Dim firstCellInTarget As Excel.Range
Set firstCellInTarget = Target.Cells.Item(1)
Dim returnString As String
' First check if the cell contains a non-formula hyperlink.
If Target.Hyperlinks.Count > 0 Then
' Cell contains a non-formula hyperlink.
returnString = Target.Hyperlinks.Item(1).Address ' extract hyperlink text from the Hyperlinks property of the range
Else
' Cell does -NOT- contain a non-formula hyperlink.
' Check for a formula hyperlink.
Dim targetFormula As String
targetFormula = firstCellInTarget.Formula
Dim firstOpenParenthesisIndex As Long
firstOpenParenthesisIndex = VBA.InStr(1, _
targetFormula, _
"(", _
VbCompareMethod.vbBinaryCompare)
Dim cleanFormulaHyperlinkPrefix As String
cleanFormulaHyperlinkPrefix = Left$(targetFormula, firstOpenParenthesisIndex)
cleanFormulaHyperlinkPrefix = Replace$(Replace$(Replace$(cleanFormulaHyperlinkPrefix, Space$(1), vbNullString), vbCr, vbNewLine), vbLf, vbNullString)
Dim cleanFormulaPart2 As String
cleanFormulaPart2 = Mid$(targetFormula, firstOpenParenthesisIndex + 1)
Dim cleanFormulaCombined As String
cleanFormulaCombined = cleanFormulaHyperlinkPrefix & cleanFormulaPart2
' Get all text inside the HYPERLINK() function.

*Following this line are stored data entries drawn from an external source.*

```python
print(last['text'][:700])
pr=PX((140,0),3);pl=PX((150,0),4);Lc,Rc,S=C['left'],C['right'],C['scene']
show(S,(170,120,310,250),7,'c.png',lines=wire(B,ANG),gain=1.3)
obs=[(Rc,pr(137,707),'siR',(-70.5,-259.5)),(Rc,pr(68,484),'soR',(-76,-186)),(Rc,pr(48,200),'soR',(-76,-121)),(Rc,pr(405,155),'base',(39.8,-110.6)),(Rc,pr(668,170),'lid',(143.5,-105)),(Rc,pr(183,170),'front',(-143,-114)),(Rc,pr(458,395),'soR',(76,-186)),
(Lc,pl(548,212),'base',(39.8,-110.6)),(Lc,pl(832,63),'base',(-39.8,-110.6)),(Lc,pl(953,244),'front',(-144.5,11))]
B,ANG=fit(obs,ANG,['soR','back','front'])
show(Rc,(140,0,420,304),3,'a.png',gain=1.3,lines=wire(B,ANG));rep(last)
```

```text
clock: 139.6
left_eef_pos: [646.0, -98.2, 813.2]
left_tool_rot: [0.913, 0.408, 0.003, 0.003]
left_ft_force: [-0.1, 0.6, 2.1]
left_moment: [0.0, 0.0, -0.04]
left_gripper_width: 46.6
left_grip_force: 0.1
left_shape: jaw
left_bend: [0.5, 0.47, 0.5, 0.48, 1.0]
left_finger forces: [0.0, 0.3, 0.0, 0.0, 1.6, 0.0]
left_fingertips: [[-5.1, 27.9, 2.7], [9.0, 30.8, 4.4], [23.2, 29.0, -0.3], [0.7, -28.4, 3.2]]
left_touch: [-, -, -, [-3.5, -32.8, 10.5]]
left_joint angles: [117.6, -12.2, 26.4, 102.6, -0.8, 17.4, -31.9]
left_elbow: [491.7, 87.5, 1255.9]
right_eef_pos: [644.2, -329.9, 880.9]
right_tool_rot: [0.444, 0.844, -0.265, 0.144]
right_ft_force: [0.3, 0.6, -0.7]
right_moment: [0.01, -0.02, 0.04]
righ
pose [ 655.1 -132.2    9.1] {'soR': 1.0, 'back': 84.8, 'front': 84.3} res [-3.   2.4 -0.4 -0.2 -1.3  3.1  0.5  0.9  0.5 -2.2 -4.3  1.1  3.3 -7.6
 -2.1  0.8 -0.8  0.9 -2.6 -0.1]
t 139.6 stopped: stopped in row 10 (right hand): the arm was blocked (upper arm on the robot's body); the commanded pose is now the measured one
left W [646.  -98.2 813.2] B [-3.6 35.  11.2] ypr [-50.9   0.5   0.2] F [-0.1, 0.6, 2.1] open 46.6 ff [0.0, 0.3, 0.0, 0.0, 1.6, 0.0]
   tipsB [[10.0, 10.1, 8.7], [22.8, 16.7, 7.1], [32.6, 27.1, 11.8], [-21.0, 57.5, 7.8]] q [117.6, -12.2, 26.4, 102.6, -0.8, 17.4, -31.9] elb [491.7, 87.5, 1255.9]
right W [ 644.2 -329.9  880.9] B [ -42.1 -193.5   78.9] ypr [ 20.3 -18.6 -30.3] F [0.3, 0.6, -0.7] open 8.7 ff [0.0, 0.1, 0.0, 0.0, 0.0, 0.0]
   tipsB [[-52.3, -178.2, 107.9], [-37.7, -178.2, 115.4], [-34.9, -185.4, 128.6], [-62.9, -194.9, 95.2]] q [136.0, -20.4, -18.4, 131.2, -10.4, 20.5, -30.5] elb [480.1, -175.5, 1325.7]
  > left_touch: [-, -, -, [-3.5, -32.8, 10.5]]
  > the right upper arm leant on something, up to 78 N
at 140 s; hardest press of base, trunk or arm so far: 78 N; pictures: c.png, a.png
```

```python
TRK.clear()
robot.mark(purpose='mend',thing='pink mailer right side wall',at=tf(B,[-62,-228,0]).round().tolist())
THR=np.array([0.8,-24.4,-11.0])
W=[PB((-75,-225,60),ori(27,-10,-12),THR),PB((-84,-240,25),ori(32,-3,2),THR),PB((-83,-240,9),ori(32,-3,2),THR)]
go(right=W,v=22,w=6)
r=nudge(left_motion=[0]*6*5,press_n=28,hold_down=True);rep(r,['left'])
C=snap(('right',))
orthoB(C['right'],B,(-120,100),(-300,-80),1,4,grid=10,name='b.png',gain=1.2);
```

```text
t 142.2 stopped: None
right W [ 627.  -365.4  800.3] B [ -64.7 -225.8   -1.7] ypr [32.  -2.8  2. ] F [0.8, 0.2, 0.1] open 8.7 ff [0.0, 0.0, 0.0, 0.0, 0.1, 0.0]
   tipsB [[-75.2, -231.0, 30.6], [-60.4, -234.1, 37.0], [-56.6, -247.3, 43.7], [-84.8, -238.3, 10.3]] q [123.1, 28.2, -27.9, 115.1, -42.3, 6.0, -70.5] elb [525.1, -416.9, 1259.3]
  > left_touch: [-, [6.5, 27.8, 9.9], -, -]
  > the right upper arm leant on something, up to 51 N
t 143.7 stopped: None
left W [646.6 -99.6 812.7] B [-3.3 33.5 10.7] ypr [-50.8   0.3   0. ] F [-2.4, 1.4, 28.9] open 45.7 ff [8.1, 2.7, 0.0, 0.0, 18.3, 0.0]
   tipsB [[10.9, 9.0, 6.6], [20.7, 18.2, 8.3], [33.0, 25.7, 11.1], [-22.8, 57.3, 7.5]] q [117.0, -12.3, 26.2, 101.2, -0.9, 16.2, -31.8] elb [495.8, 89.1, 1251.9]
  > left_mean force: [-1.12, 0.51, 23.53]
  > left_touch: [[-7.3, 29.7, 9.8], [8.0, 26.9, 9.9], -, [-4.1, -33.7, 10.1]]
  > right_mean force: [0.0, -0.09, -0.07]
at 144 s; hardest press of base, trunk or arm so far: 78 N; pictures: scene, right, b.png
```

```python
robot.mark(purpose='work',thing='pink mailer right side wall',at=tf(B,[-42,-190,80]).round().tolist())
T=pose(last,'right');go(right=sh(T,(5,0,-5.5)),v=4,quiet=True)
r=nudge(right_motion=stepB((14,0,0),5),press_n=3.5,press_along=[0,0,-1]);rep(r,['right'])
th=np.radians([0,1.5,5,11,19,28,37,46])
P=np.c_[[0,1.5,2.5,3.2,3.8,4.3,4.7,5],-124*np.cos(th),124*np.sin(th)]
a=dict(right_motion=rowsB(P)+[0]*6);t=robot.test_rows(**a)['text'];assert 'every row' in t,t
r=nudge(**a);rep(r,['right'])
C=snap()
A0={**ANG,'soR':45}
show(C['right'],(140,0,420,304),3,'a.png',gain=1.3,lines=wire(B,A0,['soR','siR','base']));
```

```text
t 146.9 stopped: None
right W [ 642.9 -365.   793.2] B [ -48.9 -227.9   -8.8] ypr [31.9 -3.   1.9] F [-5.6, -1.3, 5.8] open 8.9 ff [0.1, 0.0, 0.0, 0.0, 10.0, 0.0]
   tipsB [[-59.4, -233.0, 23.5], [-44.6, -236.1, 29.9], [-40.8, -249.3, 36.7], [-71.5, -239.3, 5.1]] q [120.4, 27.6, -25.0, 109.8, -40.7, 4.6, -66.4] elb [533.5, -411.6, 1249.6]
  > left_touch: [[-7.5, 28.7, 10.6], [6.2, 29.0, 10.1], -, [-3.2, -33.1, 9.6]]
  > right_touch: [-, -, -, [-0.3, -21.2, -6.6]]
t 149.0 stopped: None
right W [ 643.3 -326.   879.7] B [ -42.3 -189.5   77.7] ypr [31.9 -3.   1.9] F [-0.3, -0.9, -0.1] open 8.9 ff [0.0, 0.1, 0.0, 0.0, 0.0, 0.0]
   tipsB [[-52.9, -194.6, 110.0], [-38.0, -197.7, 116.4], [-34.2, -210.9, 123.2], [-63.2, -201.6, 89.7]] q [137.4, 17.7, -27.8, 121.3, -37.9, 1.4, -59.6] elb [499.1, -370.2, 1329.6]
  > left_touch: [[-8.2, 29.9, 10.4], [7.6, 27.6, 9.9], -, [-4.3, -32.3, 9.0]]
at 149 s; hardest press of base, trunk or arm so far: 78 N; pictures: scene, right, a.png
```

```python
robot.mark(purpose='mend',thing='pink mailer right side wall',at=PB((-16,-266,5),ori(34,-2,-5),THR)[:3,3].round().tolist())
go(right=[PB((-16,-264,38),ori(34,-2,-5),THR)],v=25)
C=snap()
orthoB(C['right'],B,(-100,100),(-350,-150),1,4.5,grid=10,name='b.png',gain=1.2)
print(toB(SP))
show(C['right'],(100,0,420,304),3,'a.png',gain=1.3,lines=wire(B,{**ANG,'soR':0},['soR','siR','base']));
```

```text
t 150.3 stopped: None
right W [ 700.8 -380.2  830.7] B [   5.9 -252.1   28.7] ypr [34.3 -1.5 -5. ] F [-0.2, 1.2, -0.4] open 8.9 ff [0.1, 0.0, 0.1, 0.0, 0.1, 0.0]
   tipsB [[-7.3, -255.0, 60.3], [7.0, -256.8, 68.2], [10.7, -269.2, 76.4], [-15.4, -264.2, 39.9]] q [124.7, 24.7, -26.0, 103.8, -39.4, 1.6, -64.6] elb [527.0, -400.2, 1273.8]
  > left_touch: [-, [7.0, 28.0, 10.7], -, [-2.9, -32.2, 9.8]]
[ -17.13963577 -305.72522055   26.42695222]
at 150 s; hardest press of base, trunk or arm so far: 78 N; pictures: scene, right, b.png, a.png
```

' This is either a single LINK_LOCATION parameter or both the
' LINK_LOCATION and FRIENDLY_NAME parameters separated by a comma.
'
' Ex. 1 Parameter: "https://" & $A$1
' Ex. 2 Parameters: "https://" & $A$1, "Click Here To Open the Company URL"
'
Const HYPERLINK_FORMULA_PREFIX As String = "=HYPERLINK("
Dim tmpString As String
tmpString = Mid$(cleanFormulaCombined, VBA.Len(HYPERLINK_FORMULA_PREFIX) + 1)
Dim textInsideHyperlinkFunction As String
textInsideHyperlinkFunction = Left$(tmpString, VBA.Len(tmpString) - 1)
' Get the first parameter (LINK_LOCATION) from the text inside the HYPERLINK()
' function by using =EVALUATE(). If text inside the HYPERLINK() function
' contains two parameters, they will be separated by a comma and EVALUATE()
' will return an error. Start with the entire text inside the HYPERLINK()
' function. If EVALUATE() returns an error, remove one character from the end
' of the string being evaluated and try again. Eventually only one parameter
' will be evaluated and EVALUATE() will return a text string.
'
' For example, if the string to be evaluated is:
'
' "https://" & $A$1, "Click Here To Open the Company URL"
'
' and cell A1 contains:
'
' mycompany.com
'
' EVALUATE will return:
'
' https://mycompany.com
'
Dim hyperlinkLinkLocation As String
Dim i As Long
For i = VBA.Len(textInsideHyperlinkFunction) To 1 Step -1 ' with each failure, shrink length of string-to-evaluate by one
If Not VBA.IsError(Excel.Application.Evaluate("=" & Left$(textInsideHyperlinkFunction, i))) Then
hyperlinkLinkLocation = Excel.Application.Evaluate("=" & Left$(textInsideHyperlinkFunction, i))
Exit For ' ****
End If
Next i
returnString = hyperlinkLinkLocation
End If
' Return the hyperlink string.
HyperLinkText = returnString
End Function
Sub Test()
' Display hyperlink of the first cell
' in the currently selected range.
Msgbox HyperLinkText(Selection) ' displays the hyperlink of the first cell
End Sub
Upvotes: 0
Reputation: 11
Here is an Excel formula that can extract URL from a hyperlink used into cell.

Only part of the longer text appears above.